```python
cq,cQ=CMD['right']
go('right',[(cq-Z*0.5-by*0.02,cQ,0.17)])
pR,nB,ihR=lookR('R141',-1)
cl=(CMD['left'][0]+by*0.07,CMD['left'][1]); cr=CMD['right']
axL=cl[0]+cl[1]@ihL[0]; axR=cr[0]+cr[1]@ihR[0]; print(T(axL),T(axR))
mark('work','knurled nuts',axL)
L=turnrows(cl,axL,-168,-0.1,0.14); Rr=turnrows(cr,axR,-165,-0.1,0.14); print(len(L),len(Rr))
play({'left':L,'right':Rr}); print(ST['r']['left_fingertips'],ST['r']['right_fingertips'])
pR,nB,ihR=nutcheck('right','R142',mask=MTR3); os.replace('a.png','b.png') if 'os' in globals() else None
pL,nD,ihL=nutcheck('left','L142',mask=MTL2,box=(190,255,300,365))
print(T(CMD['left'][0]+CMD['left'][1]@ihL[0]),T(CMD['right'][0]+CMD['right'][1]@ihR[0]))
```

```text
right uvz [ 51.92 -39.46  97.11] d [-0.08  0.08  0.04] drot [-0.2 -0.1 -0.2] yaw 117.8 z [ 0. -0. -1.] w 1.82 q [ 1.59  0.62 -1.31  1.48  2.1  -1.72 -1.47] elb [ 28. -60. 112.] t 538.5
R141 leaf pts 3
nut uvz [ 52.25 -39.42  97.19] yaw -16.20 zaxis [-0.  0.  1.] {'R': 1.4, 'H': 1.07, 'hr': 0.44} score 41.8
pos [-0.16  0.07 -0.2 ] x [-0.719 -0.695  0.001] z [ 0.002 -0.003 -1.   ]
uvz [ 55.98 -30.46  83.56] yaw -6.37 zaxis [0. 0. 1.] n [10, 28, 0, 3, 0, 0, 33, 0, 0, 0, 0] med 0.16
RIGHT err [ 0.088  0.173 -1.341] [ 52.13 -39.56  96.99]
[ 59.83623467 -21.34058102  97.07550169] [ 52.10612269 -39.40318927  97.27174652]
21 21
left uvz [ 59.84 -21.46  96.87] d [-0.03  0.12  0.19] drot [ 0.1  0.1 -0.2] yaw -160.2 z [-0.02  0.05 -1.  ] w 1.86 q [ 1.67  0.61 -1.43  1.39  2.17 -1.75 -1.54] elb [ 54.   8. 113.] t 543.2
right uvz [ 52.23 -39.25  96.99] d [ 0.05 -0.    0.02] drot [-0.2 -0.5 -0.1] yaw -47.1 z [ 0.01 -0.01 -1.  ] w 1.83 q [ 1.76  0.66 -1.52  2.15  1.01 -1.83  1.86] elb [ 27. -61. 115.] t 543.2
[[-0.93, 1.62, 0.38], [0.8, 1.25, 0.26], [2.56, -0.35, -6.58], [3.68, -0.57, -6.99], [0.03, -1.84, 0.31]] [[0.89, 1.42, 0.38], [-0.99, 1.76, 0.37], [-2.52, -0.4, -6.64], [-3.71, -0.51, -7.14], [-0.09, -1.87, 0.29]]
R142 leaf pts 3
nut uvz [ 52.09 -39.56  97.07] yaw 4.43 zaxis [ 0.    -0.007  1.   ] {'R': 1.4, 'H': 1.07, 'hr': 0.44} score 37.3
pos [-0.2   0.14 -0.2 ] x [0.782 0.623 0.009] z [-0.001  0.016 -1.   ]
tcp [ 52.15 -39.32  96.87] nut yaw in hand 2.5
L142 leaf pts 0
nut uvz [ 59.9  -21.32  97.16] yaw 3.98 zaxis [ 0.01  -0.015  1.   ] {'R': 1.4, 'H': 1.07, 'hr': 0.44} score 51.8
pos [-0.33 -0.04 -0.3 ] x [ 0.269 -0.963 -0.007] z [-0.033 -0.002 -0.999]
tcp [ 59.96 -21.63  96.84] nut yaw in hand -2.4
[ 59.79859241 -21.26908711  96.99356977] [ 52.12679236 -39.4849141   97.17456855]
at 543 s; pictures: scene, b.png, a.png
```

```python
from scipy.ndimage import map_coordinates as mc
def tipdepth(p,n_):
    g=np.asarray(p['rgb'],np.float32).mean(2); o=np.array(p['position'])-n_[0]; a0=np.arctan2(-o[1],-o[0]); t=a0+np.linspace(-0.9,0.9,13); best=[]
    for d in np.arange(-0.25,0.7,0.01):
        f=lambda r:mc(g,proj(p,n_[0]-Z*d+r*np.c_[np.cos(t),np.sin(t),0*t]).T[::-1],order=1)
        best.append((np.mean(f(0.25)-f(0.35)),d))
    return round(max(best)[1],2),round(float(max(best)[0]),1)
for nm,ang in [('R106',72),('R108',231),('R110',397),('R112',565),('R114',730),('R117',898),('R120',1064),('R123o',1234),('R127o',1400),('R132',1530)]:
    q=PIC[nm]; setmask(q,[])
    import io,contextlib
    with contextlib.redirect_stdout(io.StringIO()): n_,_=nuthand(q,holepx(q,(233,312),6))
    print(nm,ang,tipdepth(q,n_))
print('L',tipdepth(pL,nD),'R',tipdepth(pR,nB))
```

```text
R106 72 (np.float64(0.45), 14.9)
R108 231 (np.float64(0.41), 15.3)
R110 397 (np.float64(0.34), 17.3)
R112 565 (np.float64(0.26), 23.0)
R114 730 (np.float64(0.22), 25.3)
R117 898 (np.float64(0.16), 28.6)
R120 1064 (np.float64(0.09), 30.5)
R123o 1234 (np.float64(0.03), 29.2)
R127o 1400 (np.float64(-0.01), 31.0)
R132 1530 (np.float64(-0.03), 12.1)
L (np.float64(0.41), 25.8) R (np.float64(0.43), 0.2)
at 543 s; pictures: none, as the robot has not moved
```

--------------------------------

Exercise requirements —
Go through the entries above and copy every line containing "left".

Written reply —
cl=(CMD['left'][0]+by*0.07,CMD['left'][1]); cr=CMD['right']
play({'left':L,'right':Rr}); print(ST['r']['left_fingertips'],ST['r']['right_fingertips'])
pL,nD,ihL=nutcheck('left','L142',mask=MTL2,box=(190,255,300,365))
print(T(CMD['left'][0]+CMD['left'][1]@ihL[0]),T(CMD['right'][0]+CMD['right'][1]@ihR[0]))
left uvz [ 59.84 -21.46  96.87] d [-0.03  0.12  0.19] drot [ 0.1  0.1 -0.2] yaw -160.2 z [-0.02  0.05 -1.  ] w 1.86 q [ 1.67  0.61 -1.43  1.39  2.17 -1.75 -1.54] elb [ 54.   8. 113.] t 543.2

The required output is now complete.